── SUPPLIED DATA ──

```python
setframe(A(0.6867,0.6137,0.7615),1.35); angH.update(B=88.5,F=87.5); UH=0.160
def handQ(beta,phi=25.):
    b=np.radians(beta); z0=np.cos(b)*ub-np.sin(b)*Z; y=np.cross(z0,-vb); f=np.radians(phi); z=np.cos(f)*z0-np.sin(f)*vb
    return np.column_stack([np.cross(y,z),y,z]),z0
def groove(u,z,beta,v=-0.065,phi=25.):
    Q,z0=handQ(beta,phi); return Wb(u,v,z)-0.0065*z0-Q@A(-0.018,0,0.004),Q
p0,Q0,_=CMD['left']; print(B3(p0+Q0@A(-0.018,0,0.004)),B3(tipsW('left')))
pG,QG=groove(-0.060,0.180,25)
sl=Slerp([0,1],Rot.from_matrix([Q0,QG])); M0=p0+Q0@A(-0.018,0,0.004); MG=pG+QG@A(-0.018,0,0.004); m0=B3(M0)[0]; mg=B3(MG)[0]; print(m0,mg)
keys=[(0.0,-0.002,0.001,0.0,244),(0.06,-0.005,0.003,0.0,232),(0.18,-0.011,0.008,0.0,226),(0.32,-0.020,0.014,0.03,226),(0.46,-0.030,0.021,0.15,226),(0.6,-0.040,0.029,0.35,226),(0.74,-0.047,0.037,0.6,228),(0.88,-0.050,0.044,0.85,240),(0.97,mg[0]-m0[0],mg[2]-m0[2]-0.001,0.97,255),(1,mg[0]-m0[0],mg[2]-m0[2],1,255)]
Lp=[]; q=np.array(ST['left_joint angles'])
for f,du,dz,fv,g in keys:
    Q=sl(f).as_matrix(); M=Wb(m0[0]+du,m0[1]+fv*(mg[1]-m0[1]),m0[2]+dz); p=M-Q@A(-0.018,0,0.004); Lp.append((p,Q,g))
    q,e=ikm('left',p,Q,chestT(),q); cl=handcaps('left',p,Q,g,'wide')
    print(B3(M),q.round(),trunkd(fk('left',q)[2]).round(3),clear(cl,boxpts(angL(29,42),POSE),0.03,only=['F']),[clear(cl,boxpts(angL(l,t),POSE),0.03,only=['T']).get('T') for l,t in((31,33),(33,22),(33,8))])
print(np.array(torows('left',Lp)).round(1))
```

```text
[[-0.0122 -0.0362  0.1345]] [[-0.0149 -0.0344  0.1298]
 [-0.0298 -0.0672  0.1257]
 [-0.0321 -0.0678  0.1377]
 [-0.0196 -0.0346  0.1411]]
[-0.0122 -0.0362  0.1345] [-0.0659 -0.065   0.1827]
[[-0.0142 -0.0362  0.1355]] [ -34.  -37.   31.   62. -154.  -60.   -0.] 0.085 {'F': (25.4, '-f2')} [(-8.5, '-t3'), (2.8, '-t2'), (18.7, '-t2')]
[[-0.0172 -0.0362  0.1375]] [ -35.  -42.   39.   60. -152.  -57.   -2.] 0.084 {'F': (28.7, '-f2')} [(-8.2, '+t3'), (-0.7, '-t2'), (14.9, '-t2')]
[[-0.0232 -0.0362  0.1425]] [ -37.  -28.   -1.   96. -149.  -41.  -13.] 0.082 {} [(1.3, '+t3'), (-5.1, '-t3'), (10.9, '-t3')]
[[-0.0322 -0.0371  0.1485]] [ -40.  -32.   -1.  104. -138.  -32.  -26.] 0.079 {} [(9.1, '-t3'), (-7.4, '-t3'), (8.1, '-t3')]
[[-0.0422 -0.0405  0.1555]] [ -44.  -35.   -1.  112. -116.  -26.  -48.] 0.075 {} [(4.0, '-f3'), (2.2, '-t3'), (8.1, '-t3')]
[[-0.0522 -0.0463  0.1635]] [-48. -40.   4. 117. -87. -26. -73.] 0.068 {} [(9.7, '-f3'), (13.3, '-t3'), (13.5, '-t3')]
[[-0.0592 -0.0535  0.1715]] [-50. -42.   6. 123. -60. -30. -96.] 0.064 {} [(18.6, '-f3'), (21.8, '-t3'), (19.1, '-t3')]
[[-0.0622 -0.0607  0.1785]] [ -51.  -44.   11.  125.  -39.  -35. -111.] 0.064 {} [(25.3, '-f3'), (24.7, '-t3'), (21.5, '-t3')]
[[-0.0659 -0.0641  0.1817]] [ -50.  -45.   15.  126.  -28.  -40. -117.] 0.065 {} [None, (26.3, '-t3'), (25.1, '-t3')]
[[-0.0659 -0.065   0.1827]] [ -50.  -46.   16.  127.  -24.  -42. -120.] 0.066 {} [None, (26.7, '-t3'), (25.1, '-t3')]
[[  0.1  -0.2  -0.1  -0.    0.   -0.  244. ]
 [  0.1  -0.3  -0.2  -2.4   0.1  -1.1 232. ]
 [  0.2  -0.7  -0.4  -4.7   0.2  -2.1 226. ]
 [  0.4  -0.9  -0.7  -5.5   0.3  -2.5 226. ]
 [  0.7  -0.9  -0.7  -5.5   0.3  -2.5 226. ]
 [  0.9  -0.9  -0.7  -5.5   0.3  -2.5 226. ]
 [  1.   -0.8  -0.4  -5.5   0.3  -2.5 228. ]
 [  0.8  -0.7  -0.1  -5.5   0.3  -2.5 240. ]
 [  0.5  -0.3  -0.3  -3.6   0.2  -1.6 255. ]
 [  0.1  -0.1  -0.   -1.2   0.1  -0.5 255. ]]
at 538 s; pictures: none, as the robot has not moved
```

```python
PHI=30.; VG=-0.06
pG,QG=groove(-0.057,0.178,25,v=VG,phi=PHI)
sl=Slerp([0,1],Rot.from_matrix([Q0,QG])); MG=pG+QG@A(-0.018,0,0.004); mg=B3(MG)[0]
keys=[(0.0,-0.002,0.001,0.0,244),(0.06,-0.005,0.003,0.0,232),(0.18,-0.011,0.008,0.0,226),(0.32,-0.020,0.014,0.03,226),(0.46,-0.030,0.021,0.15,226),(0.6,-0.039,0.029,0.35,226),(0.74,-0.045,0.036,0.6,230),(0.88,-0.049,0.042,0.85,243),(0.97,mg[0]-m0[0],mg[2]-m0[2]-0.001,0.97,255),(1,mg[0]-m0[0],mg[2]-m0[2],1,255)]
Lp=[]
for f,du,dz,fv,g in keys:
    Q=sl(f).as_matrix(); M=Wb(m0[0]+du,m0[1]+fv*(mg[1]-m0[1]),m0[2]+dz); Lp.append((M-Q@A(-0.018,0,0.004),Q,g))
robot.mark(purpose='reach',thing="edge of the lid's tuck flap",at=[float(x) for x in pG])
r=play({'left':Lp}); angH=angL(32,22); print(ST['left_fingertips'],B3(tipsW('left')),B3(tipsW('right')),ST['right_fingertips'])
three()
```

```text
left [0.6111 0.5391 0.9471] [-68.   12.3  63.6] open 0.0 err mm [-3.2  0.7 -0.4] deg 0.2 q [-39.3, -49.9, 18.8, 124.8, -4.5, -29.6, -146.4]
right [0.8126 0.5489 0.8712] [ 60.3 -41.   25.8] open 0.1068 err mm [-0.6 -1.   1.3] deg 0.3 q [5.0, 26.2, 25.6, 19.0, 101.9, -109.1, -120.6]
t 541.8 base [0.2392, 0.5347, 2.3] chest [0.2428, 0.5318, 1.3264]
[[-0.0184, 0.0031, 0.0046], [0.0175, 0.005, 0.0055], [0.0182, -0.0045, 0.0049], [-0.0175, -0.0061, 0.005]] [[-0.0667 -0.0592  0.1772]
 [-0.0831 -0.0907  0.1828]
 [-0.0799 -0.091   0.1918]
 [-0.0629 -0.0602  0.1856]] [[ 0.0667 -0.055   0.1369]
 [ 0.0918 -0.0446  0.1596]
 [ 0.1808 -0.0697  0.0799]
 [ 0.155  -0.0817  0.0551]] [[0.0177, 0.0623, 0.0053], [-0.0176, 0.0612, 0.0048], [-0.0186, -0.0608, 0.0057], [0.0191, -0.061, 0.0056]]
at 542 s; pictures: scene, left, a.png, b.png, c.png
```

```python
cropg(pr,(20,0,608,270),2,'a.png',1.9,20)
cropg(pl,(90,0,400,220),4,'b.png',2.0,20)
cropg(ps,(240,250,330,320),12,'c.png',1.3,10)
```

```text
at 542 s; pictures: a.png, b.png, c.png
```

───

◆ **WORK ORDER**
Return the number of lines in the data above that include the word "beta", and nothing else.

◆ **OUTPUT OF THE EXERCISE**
4